History does not repeat itself but it does rhyme

The Singapore residential property market has recently exhibited pricing anomalies that remind us of the conditions prevalent during the last market peak in 2007. Back then, exuberant market conditions as well as their own ingenuity allowed property developers to sell some large luxury residential units at a higher price per sq ft (psf) than the smaller units in the same project.

This time, history did not repeat itself but what we have now sure sounds like a rhyme.

In October 2007, a 5,048 sq ft penthouse unit at Orchard Residences sold for a then-record price of S$5,600 per sq ft – significantly higher than the project’s average price of around S$3,300 psf based on caveats lodged by purchasers. Other developers held auctions for their penthouse units in hopes of achieving a higher per-square-foot selling price – and they largely succeeded.

That was a pricing anomaly, as small units are normally sold at a higher price per sq ft than larger units (similar to retail versus bulk prices in consumer items). In hindsight, this anomaly turned out to be a warning sign indicating the market’s over-exuberance, as residential property prices subsequently fell by an average of 25 per cent in 2008 and the first half of 2009.

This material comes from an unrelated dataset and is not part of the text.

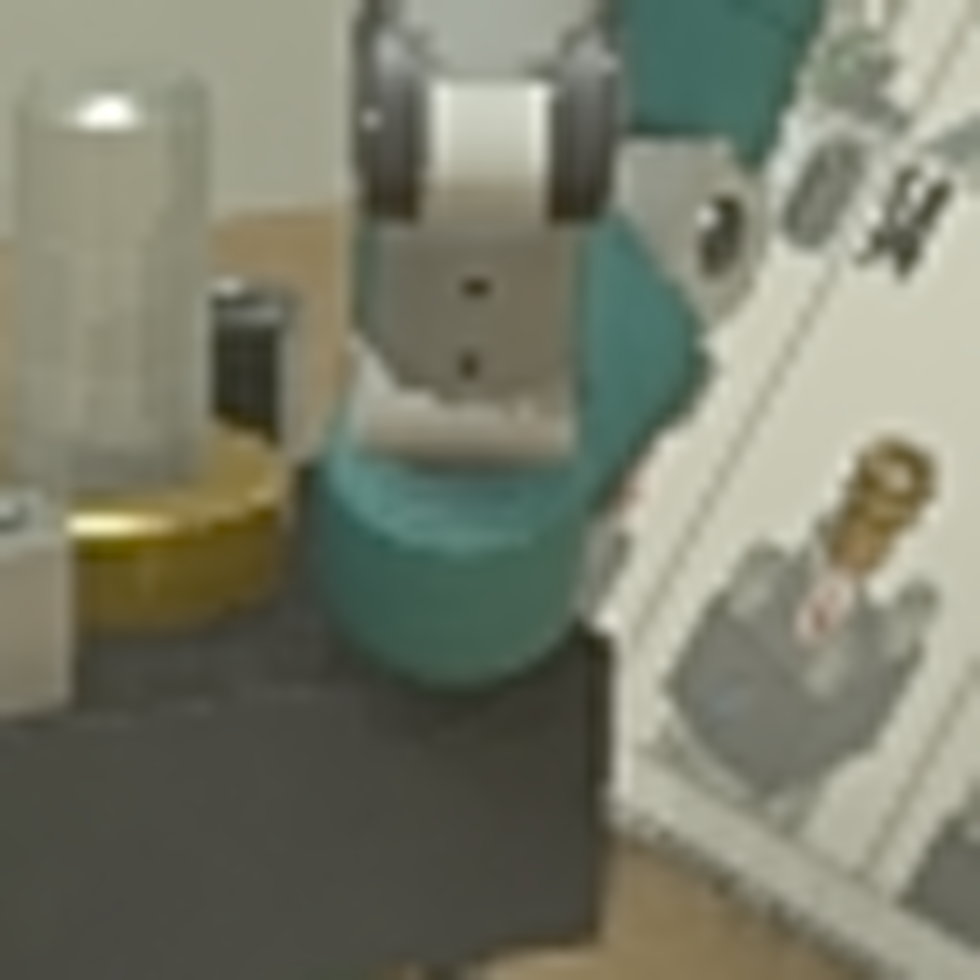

Fast-forward four years to today – we are now facing a different form of pricing anomaly.

With the rising popularity of small “shoebox” units as I highlighted in this column last month (“Shoebox trend a boon for developers and retailers,” July 15), the pricing pendulum seems to have swung to the other extreme.

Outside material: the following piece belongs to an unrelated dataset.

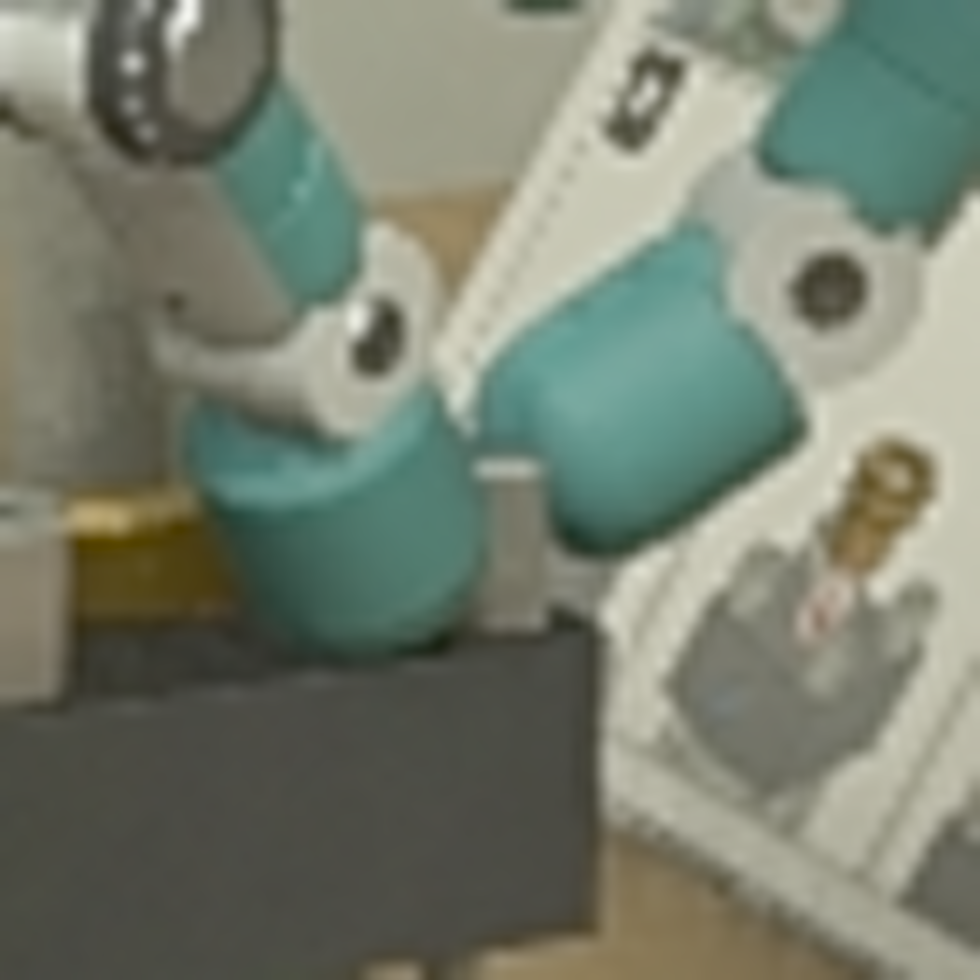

Based on caveats lodged on some recent residential property launches, shoebox units are currently selling at a large price-per-sq-ft premium of 30 to 80 per cent over three- to four-room units in the same project.

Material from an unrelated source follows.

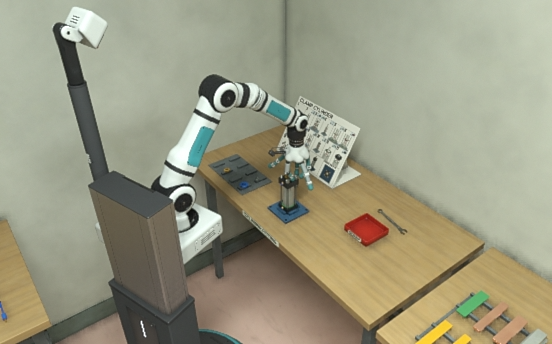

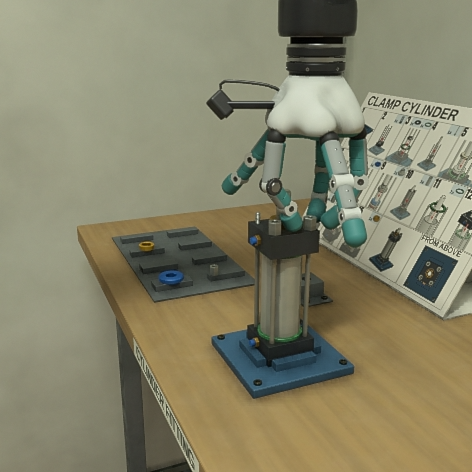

For example, The Lakefront Residences, a popular project launched in the Jurong Lakeside precinct late last year, saw its small units sold at around 80 per cent price premium to the larger units. According to the caveats on the project, shoebox units of less than 600 sq ft sold at an average of around S$1,300 psf, well above the average S$700 psf price for the larger units with floor space of more than 1,500 sq ft.

While I have said that smaller units should be sold at a higher price per sq ft, a premium of around 80 per cent does seem like an anomaly to me.

A hint of things to come?

Other than this pricing anomaly, another interesting – and potentially foreboding – trend worth highlighting is that in past years, every time the Government introduced significant measures to cool residential property prices, it was followed the next year by an external crisis that triggered a sharp correction in prices.

For example, in May 1996, the Government introduced a capital gains tax to curb residential property price increases. This was followed by the Asian financial crisis in 1997, which triggered a sharp price decline in the market from 1997 to 1998.

Another example is in October 2007, when the Government introduced measures to stop deferred-payment schemes in the residential market. Again, this was followed by an external crisis – the US subprime fiasco of 2008 – that triggered another tumble in the local market. Singapore’s residential prices (mainly private properties, as public HDB flat prices held relatively steady due to supply shortage) fell an average of 25 per cent in 2008 and the first half of 2009.

By now, readers will have sensed the uncanny resemblance between the current conditions and those of 1996 and 2007. Over the last 12 months, the Government has introduced a number of harsh measures to cool the residential property market – including sharply higher seller’s stamp duties and lower loan-to-value ratios for mortgages – while global macroeconomic conditions have turned increasingly uncertain, especially over the last few weeks.

In addition, the pricing anomaly that we are currently seeing in the form of the huge price premiums commanded by shoebox units also reminds us the over-exuberance we saw in 2007.

However, it is also not all bad news as the uncertain macroeconomic conditions would mean that low interest rates, which have been supportive of residential property prices so far, would stay for a prolonged period.

But if the quote “History doesn’t repeat itself, but it does rhyme,” is to be believed, then Singapore’s residential property market may not be singing as sweet a tune as before.

By Tan Chin Keong – an analyst at UBS Wealth Management Research.